Art.3. De sectoriële voorwaarden voor het lozen van afvalwater afkomstig van suikerfabrieken in de gewone oppervlaktewateren worden als volgt vastgesteld:
§ 1. Gedurende de eerste periode:
1° aan de algemene voorwaarden, vastgesteld in het algemeen reglement, worden de volgende aanvullende voorwaarden toegevoegd:
a) het chemisch zuurstofverbruik (COD) van het geloosde water mag 200 milligram per liter niet overschrijden;
b) het gehalte aan ammoniakale stikstof in het geloosde water mag 90 milligram per liter niet overschrijden;
2° in afwijking van de voorwaarden vastgesteld in artikel 7, 3°, a), en b), en 5°, b), van het algemeen reglement:
a) mag het biochemisch zuurstofverbruik gedurende 5 dagen en bij 20° C (BOD) van het geloosde water 85 milligram per liter niet overschrijden;
b) mag het gehalte aan zwevende stoffen in het geloosde water 75 milligram per liter niet overschrijden;
3° de sectoriële lozingsvoorwaarden zijn vastgesteld op basis van een specifiek referentievolume van het effluent van 400 l per ton behandelde suikerbieten.

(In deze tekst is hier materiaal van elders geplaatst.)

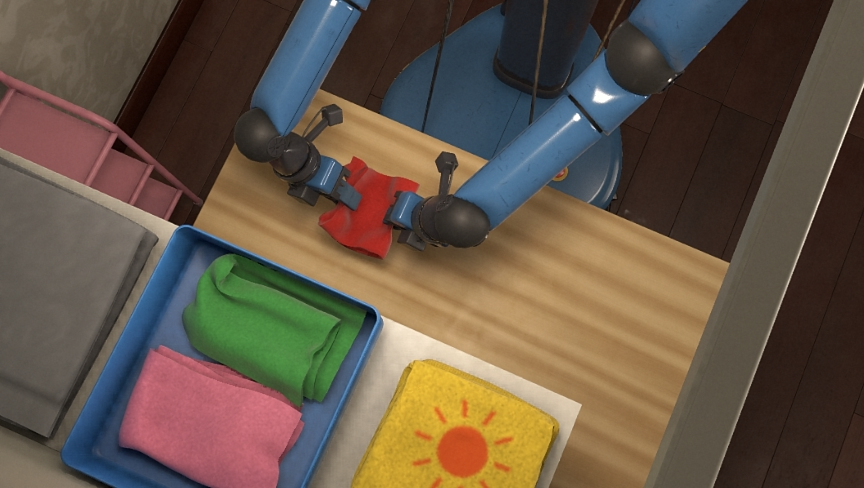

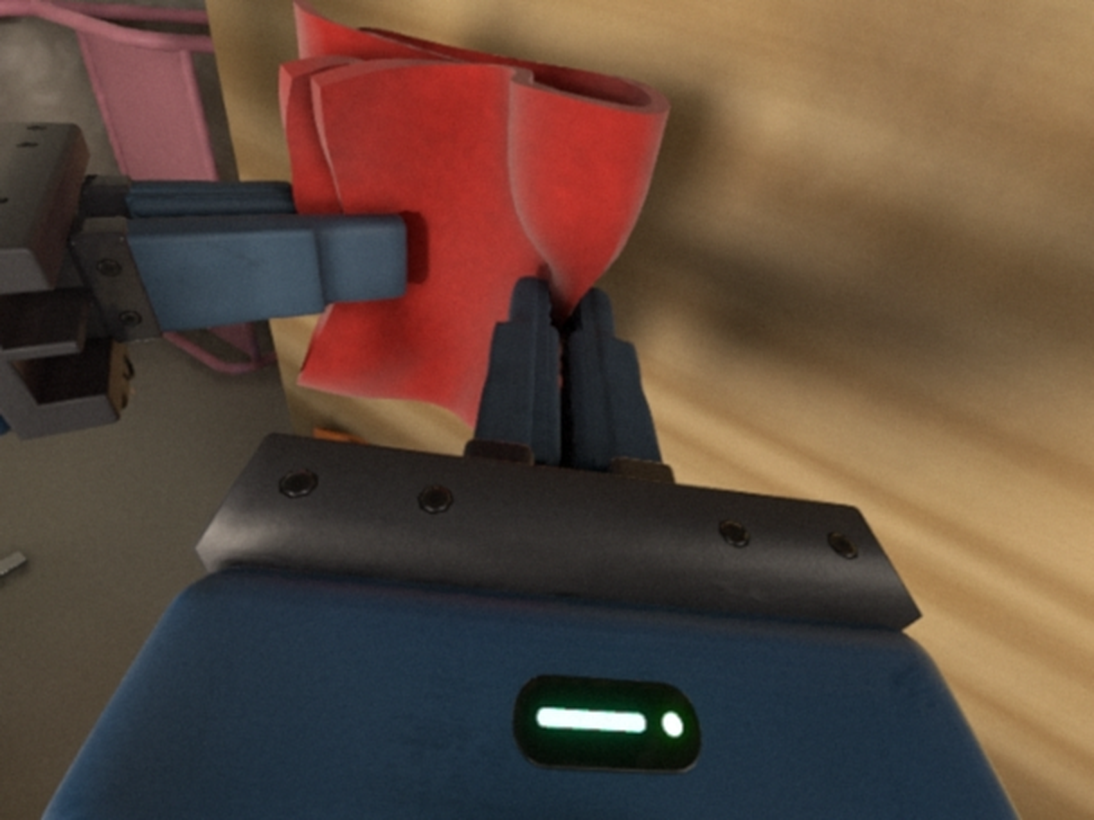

§ 2. Gedurende de tweede periode:
1° aan de algemene voorwaarden, vastgesteld in het algemeen reglement, worden de volgende aanvullende voorwaarden toegevoegd:
a) het chemisch zuurstofverbruik (COD) van het geloosde water mag 450 milligram per liter niet overschrijden;
b) het gehalte aan ammoniakale stikstof in het geloosde water mag 20 milligram per liter niet overschrijden;
2° in afwijking van de voorwaarden vastgesteld in artikel 7, 3°, a) en b), en 5°, b), van het algemeen reglement:
a) mag het biochemisch zuurstofverbruik gedurende 5 dagen en bij 20° C (BOD) van het geloosde water 180 milligram per liter niet overschrijden;
b) mag het gehalte aan zwevende stoffen in het geloosde water 75 milligram per liter niet overschrijden;
3° de sectoriële lozingsvoorwaarden zijn vastgesteld op basis van een specifiek referentievolume van het effluent van 220 l per ton behandelde suikerbieten.
§ 3. Gedurende de derde periode gelden alleen de voorwaarden van het algemeen reglement.
Art.3. Les conditions sectorielles de déversement des eaux usées provenant des sucreries dans les eaux de surface ordinaires, sont fixées comme suit:
§ 1er. Pendant la première période:
1° aux conditions générales prévues dans le règlement général s'ajoutent les conditions complémentaires suivantes:
a) la demande chimique d'oxygène (COD) des eaux déversées ne peut dépasser 200 milligrammes par litre;
b) la teneur en azote ammoniacal des eaux déversées ne peut dépasser 90 milligrammes par litre;
2° par dérogation aux conditions fixées à l'article 7, 3°, a), et b), et 5°, b), du règlement général:
a) la demande biochimique d'oxygène en 5 jours et à 20° C (BOD) des eaux déversées ne peut dépasser 85 milligrammes par litre;
b) la teneur en matières en suspension des eaux déversées ne peut dépasser 75 milligrammes par litre;
3° les conditions sectorielles sont fixées en fonction d'un volume de référence de l'effluent de 400 l par tonne de betteraves traitées.
§ 2. Pendant la deuxième période:
1° aux conditions générales prévues dans le règlement général s'ajoutent les conditions complémentaires suivantes:
a) la demande chimique d'oxygène (COD) des eaux déversées ne peut dépasser 450 milligrammes par litre;
b) la teneur en azote ammoniacal des eaux déversées ne peut dépasser 20 milligrammes par litre;
2° par dérogation aux conditions fixées à l'article 7, 3°, a), et b), et 5°, b), du règlement général:
a) la demande biochimique d'oxygène en 5 jours et à 20° C (BOD) des eaux déversées ne peut dépasser 180 milligrammes par litre;
b) la teneur en matières en suspension des eaux déversées ne peut dépasser 75 milligrammes par litre;
3° les conditions sectorielles de déversement sont fixées en fonction d'un volume spécifique de référence de l'effluent de 220 l par tonne de betteraves traitées.
§ 3. Pendant la troisième période seules sont d'application les conditions du règlement général.